Alaska Airlines hosted a virtual celebration to mark its official welcome into the oneworld alliance a year after announcing its intention to join the group. The celebration featured well wishes from leaders at oneworld’s 13 other member airlines, who also joined in with a special “oneworld version” of the Alaska Safety Dance to round off the broadcast.
Opening the event, Alaska’s CEO Ben Minicucci said that being part of oneworld will give their customers access to 1,000 destinations across 170 countries. “Airlines have pivotal moments in their history … For Alaska Airlines, joining oneworld is one of those pivotal moments,” he explained. “As international travel begins to recover, securing our place in oneworld puts us in a much stronger position to grow and compete in the years ahead.”

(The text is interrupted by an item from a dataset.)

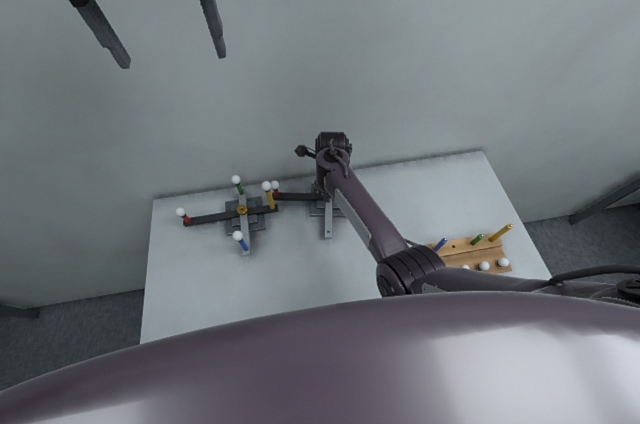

Alan Joyce, Qantas’ CEO, said alliances would become more important than ever as a result of the pandemic, both for passengers wanting a safe, seamless journey and for airlines, particularly while large parts of their fleet remain grounded. “No single airline can fly to every destination on the map, but through oneworld we practically can,” he commented.
Particular focus was placed on Alaska becoming the second US-based oneworld carrier after founding member American Airlines, which oneworld’s CEO Rob Gurney said “strengthens oneworld’s position in [an] important global market for connectivity.”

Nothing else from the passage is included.